司法書士の岡川です。
以前、私法と公法の話を書きましたが、法律の分類には、他にもいろいろあります。
大きな分類としては、実体法と手続法に分けることができます。
実体法というのは、権利の変動(その要件や効果)など、法律関係それ自体を規定する法です。
例えば、私法上の法律要件と効果を規定する民法や、犯罪の要件とその効果(罰則)を規定する刑法などが実体法です。
商法とか会社法とかもそうですね。
これに対し、実体法に定められた法律関係を実現させるための手続きについて定めたのが手続法です。
民事訴訟法や刑事訴訟法が手続法に該当します。
民事執行法とかもそうですね。
一般的には、民法が実体法で民事訴訟法が手続法、という風に考えておけばよいのですが、ある法律の中に実体法としての規定と手続法としての規定が混在することもあります。
厳密にいえば、民法の中にも、手続きについて定めた条文が存在するので、その限りにおいて手続法だといえます。
ところで、「実体法」と似た名前の「実定法」という概念もありますが、意味的には全く異なります。
「実定法」というのは、普遍的に存在すると観念される「自然法」の対立概念で、人の手により現実的に定立され、ある範囲(時代や社会)において実効性を有する法です。
成文法(制定法)であれ、慣習法であれ、判例法であれ、とにかくある社会(例えば現在の日本)において、現実に適用されるものとして存在する法が実定法ですね。
「人を殺してはならない」というのは、ほぼ普遍的に妥当するルールです。
これを自然法というかどうかはさておき、こういう「人を殺してはならない」みたいな漠然としたルールはどの国にも(仮に「国」がなかったとしても)ありますが、どの国においてもそれがそのまま裁判所で判決の基準になるわけではありません。

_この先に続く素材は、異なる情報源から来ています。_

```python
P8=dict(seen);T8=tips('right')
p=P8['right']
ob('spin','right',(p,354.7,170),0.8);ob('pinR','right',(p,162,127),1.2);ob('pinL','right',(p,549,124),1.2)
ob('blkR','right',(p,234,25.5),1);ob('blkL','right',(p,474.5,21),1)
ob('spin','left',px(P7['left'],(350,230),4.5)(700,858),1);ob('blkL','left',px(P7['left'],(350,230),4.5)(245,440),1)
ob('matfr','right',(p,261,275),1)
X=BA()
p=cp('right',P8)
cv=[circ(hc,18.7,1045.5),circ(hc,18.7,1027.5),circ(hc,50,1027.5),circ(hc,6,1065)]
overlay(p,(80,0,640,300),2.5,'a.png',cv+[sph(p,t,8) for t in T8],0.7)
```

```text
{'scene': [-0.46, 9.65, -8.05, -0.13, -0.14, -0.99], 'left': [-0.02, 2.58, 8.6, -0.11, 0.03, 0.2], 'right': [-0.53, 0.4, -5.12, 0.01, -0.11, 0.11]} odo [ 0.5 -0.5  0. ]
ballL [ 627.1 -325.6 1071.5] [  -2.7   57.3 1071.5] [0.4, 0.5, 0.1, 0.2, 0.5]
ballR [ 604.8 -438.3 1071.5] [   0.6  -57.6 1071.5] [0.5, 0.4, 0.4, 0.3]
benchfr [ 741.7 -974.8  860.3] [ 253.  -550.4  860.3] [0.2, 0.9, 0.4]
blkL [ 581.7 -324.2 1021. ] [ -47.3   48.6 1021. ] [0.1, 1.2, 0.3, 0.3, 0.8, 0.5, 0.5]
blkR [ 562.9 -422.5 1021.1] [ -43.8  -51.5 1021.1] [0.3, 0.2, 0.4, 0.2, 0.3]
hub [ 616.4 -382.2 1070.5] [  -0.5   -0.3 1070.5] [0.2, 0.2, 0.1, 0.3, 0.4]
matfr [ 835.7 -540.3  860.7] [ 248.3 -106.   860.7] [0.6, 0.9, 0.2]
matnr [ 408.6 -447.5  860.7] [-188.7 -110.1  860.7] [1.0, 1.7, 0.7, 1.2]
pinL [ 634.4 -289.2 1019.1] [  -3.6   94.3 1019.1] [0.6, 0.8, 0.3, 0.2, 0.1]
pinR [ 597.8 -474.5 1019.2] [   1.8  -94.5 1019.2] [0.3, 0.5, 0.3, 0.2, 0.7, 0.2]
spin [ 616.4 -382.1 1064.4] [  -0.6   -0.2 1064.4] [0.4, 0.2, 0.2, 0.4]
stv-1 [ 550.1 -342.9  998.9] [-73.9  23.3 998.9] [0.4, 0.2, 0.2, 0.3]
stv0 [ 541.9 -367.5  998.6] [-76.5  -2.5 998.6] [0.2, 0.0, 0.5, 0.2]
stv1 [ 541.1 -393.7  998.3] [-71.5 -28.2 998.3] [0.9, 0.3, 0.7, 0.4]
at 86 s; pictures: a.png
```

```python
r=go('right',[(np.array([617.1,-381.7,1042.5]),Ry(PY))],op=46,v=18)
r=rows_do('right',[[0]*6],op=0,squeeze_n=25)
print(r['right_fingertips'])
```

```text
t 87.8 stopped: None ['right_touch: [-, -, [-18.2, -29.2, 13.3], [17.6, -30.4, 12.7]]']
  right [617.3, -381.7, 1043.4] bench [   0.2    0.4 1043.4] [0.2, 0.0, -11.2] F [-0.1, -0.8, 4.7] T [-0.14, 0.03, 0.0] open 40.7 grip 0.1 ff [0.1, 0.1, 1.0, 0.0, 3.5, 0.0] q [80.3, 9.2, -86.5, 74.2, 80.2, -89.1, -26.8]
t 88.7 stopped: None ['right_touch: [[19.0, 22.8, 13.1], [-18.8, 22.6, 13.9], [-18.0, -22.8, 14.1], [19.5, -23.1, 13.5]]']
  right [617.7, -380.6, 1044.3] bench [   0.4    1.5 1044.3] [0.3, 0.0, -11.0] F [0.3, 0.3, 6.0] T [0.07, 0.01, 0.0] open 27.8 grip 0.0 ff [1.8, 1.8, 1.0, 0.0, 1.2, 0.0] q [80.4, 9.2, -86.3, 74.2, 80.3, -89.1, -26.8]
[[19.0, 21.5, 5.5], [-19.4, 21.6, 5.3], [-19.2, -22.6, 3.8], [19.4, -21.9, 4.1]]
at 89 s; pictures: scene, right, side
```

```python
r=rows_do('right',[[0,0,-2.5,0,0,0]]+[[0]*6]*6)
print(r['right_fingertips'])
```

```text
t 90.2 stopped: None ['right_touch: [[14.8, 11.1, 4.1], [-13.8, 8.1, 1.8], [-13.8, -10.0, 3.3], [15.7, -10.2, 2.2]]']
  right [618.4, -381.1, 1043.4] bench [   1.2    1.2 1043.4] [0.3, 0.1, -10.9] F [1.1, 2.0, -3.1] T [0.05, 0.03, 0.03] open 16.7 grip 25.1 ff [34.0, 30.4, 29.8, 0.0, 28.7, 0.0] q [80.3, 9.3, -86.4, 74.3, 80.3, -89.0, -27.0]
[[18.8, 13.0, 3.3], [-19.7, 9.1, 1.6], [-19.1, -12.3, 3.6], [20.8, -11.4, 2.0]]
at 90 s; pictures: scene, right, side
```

これに対して、日本においては刑法199条で「人を殺した者は、死刑または無期若しくは5年以上の懲役に処する」と規定されています。
日本において殺人に関するルールを規定しているのは刑法199条であり、これが実定法だということになります。
もっとざっくりといえば、我々が普段「法律」といっているものは全部実定法です。
なので、もし「実定法上の根拠は何か」とか聞かれたら、「お前のその主張は、何法の何条に書いてるんや?言うてみい!」というような意味です。
覚えておきましょう。
なんか、実定法の話の方が長くなりましたが、今日はこの辺で。